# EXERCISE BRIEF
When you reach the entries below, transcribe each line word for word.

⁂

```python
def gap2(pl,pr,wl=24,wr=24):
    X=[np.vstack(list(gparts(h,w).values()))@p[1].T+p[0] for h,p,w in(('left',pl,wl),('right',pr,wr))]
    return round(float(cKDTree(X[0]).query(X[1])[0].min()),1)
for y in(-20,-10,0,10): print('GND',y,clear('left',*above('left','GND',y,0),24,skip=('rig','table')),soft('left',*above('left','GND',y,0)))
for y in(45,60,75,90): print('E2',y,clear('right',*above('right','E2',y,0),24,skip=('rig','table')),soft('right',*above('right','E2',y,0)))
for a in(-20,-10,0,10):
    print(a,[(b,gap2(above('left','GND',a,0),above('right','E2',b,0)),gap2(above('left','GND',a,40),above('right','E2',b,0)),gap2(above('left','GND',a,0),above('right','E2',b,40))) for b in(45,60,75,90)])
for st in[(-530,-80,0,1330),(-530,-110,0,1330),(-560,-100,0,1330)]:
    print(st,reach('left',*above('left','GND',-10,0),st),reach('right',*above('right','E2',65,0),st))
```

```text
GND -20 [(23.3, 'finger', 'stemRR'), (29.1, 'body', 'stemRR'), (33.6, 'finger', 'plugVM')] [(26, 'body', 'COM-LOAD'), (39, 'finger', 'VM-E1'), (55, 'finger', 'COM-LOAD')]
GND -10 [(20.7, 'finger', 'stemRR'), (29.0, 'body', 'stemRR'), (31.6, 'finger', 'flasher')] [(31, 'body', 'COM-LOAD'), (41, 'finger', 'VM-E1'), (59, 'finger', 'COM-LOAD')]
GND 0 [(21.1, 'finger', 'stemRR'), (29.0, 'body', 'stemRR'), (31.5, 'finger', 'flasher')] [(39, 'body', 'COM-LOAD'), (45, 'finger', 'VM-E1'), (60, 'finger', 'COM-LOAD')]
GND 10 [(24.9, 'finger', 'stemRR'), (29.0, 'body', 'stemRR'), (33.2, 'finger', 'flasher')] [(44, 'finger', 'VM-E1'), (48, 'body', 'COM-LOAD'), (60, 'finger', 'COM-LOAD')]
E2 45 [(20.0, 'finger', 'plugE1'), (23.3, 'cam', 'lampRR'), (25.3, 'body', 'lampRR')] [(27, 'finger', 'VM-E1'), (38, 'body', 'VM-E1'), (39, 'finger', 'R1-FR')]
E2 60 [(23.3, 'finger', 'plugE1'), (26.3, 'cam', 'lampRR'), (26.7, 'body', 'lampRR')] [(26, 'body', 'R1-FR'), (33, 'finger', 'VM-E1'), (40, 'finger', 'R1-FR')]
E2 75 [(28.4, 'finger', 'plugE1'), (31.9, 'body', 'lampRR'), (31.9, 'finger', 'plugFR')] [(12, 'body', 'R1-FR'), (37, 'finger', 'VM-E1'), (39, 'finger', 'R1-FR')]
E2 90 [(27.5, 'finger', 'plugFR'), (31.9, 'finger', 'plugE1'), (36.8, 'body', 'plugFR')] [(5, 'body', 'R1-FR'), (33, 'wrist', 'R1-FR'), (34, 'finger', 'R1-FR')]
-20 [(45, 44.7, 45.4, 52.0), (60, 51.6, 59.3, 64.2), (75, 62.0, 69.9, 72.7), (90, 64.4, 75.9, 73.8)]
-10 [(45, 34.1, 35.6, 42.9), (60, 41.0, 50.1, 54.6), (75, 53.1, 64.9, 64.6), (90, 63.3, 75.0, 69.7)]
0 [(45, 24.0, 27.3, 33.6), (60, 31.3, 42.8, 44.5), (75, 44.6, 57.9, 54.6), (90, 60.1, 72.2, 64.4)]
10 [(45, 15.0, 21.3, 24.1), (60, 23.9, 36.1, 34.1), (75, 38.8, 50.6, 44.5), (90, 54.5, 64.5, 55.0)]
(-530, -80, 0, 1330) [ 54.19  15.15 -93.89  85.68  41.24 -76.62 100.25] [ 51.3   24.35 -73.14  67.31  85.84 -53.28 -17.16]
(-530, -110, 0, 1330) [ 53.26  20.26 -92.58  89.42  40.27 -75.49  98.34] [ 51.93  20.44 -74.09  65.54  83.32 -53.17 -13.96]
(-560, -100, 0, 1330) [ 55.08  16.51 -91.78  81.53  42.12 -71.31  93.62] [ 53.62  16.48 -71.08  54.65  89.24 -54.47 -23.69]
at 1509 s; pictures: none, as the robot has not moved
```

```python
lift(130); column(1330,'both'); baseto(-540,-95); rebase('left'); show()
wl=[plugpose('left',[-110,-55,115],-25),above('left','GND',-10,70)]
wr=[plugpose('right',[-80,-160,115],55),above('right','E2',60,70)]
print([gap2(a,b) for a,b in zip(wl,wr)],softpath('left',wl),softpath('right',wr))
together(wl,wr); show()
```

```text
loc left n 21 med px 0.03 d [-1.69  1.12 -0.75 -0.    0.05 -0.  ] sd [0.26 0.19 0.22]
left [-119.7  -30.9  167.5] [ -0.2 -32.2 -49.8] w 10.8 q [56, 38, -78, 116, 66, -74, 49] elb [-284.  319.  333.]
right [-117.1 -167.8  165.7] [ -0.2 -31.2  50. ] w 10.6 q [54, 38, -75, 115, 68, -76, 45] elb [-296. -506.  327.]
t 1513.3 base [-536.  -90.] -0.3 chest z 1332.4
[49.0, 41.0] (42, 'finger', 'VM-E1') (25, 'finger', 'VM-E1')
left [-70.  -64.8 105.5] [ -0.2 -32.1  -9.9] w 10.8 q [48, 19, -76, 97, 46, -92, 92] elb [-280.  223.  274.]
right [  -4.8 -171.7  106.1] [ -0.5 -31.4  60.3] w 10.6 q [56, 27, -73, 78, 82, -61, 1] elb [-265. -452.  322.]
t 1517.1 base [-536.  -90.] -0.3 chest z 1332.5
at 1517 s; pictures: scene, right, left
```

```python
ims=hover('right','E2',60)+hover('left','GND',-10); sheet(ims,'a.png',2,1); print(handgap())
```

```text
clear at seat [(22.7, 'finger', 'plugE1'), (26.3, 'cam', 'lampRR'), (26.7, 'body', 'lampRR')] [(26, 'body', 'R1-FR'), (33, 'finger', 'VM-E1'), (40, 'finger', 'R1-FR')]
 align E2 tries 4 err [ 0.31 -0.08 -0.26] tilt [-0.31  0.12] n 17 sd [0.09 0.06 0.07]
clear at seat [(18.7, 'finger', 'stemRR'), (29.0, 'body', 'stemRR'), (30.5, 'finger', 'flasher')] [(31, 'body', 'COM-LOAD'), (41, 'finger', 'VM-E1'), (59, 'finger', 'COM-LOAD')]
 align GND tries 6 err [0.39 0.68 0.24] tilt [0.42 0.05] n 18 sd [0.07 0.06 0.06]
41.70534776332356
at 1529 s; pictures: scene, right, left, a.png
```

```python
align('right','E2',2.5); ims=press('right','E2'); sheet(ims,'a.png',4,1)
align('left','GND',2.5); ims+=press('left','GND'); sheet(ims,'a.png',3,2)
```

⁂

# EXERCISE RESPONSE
```python
def gap2(pl,pr,wl=24,wr=24):
    X=[np.vstack(list(gparts(h,w).values()))@p[1].T+p[0] for h,p,w in(('left',pl,wl),('right',pr,wr))]
    return round(float(cKDTree(X[0]).query(X[1])[0].min()),1)
for y in(-20,-10,0,10): print('GND',y,clear('left',*above('left','GND',y,0),24,skip=('rig','table')),soft('left',*above('left','GND',y,0)))
for y in(45,60,75,90): print('E2',y,clear('right',*above('right','E2',y,0),24,skip=('rig','table')),soft('right',*above('right','E2',y,0)))
for a in(-20,-10,0,10):
    print(a,[(b,gap2(above('left','GND',a,0),above('right','E2',b,0)),gap2(above('left','GND',a,40),above('right','E2',b,0)),gap2(above('left','GND',a,0),above('right','E2',b,40))) for b in(45,60,75,90)])
for st in[(-530,-80,0,1330),(-530,-110,0,1330),(-560,-100,0,1330)]:
    print(st,reach('left',*above('left','GND',-10,0),st),reach('right',*above('right','E2',65,0),st))
```

```text
GND -20 [(23.3, 'finger', 'stemRR'), (29.1, 'body', 'stemRR'), (33.6, 'finger', 'plugVM')] [(26, 'body', 'COM-LOAD'), (39, 'finger', 'VM-E1'), (55, 'finger', 'COM-LOAD')]
GND -10 [(20.7, 'finger', 'stemRR'), (29.0, 'body', 'stemRR'), (31.6, 'finger', 'flasher')] [(31, 'body', 'COM-LOAD'), (41, 'finger', 'VM-E1'), (59, 'finger', 'COM-LOAD')]
GND 0 [(21.1, 'finger', 'stemRR'), (29.0, 'body', 'stemRR'), (31.5, 'finger', 'flasher')] [(39, 'body', 'COM-LOAD'), (45, 'finger', 'VM-E1'), (60, 'finger', 'COM-LOAD')]
GND 10 [(24.9, 'finger', 'stemRR'), (29.0, 'body', 'stemRR'), (33.2, 'finger', 'flasher')] [(44, 'finger', 'VM-E1'), (48, 'body', 'COM-LOAD'), (60, 'finger', 'COM-LOAD')]
E2 45 [(20.0, 'finger', 'plugE1'), (23.3, 'cam', 'lampRR'), (25.3, 'body', 'lampRR')] [(27, 'finger', 'VM-E1'), (38, 'body', 'VM-E1'), (39, 'finger', 'R1-FR')]
E2 60 [(23.3, 'finger', 'plugE1'), (26.3, 'cam', 'lampRR'), (26.7, 'body', 'lampRR')] [(26, 'body', 'R1-FR'), (33, 'finger', 'VM-E1'), (40, 'finger', 'R1-FR')]
E2 75 [(28.4, 'finger', 'plugE1'), (31.9, 'body', 'lampRR'), (31.9, 'finger', 'plugFR')] [(12, 'body', 'R1-FR'), (37, 'finger', 'VM-E1'), (39, 'finger', 'R1-FR')]
E2 90 [(27.5, 'finger', 'plugFR'), (31.9, 'finger', 'plugE1'), (36.8, 'body', 'plugFR')] [(5, 'body', 'R1-FR'), (33, 'wrist', 'R1-FR'), (34, 'finger', 'R1-FR')]
-20 [(45, 44.7, 45.4, 52.0), (60, 51.6, 59.3, 64.2), (75, 62.0, 69.9, 72.7), (90, 64.4, 75.9, 73.8)]
-10 [(45, 34.1, 35.6, 42.9), (60, 41.0, 50.1, 54.6), (75, 53.1, 64.9, 64.6), (90, 63.3, 75.0, 69.7)]
0 [(45, 24.0, 27.3, 33.6), (60, 31.3, 42.8, 44.5), (75, 44.6, 57.9, 54.6), (90, 60.1, 72.2, 64.4)]
10 [(45, 15.0, 21.3, 24.1), (60, 23.9, 36.1, 34.1), (75, 38.8, 50.6, 44.5), (90, 54.5, 64.5, 55.0)]
(-530, -80, 0, 1330) [ 54.19  15.15 -93.89  85.68  41.24 -76.62 100.25] [ 51.3   24.35 -73.14  67.31  85.84 -53.28 -17.16]
(-530, -110, 0, 1330) [ 53.26  20.26 -92.58  89.42  40.27 -75.49  98.34] [ 51.93  20.44 -74.09  65.54  83.32 -53.17 -13.96]
(-560, -100, 0, 1330) [ 55.08  16.51 -91.78  81.53  42.12 -71.31  93.62] [ 53.62  16.48 -71.08  54.65  89.24 -54.47 -23.69]
at 1509 s; pictures: none, as the robot has not moved
```

```python
lift(130); column(1330,'both'); baseto(-540,-95); rebase('left'); show()
wl=[plugpose('left',[-110,-55,115],-25),above('left','GND',-10,70)]
wr=[plugpose('right',[-80,-160,115],55),above('right','E2',60,70)]
print([gap2(a,b) for a,b in zip(wl,wr)],softpath('left',wl),softpath('right',wr))
together(wl,wr); show()
```

```text
loc left n 21 med px 0.03 d [-1.69  1.12 -0.75 -0.    0.05 -0.  ] sd [0.26 0.19 0.22]
left [-119.7  -30.9  167.5] [ -0.2 -32.2 -49.8] w 10.8 q [56, 38, -78, 116, 66, -74, 49] elb [-284.  319.  333.]
right [-117.1 -167.8  165.7] [ -0.2 -31.2  50. ] w 10.6 q [54, 38, -75, 115, 68, -76, 45] elb [-296. -506.  327.]
t 1513.3 base [-536.  -90.] -0.3 chest z 1332.4
[49.0, 41.0] (42, 'finger', 'VM-E1') (25, 'finger', 'VM-E1')
left [-70.  -64.8 105.5] [ -0.2 -32.1  -9.9] w 10.8 q [48, 19, -76, 97, 46, -92, 92] elb [-280.  223.  274.]
right [  -4.8 -171.7  106.1] [ -0.5 -31.4  60.3] w 10.6 q [56, 27, -73, 78, 82, -61, 1] elb [-265. -452.  322.]
t 1517.1 base [-536.  -90.] -0.3 chest z 1332.5
at 1517 s; pictures: scene, right, left
```

```python
ims=hover('right','E2',60)+hover('left','GND',-10); sheet(ims,'a.png',2,1); print(handgap())
```

```text
clear at seat [(22.7, 'finger', 'plugE1'), (26.3, 'cam', 'lampRR'), (26.7, 'body', 'lampRR')] [(26, 'body', 'R1-FR'), (33, 'finger', 'VM-E1'), (40, 'finger', 'R1-FR')]
 align E2 tries 4 err [ 0.31 -0.08 -0.26] tilt [-0.31  0.12] n 17 sd [0.09 0.06 0.07]
clear at seat [(18.7, 'finger', 'stemRR'), (29.0, 'body', 'stemRR'), (30.5, 'finger', 'flasher')] [(31, 'body', 'COM-LOAD'), (41, 'finger', 'VM-E1'), (59, 'finger', 'COM-LOAD')]
 align GND tries 6 err [0.39 0.68 0.24] tilt [0.42 0.05] n 18 sd [0.07 0.06 0.06]
41.70534776332356
at 1529 s; pictures: scene, right, left, a.png
```

```python
align('right','E2',2.5); ims=press('right','E2'); sheet(ims,'a.png',4,1)
align('left','GND',2.5); ims+=press('left','GND'); sheet(ims,'a.png',3,2)
```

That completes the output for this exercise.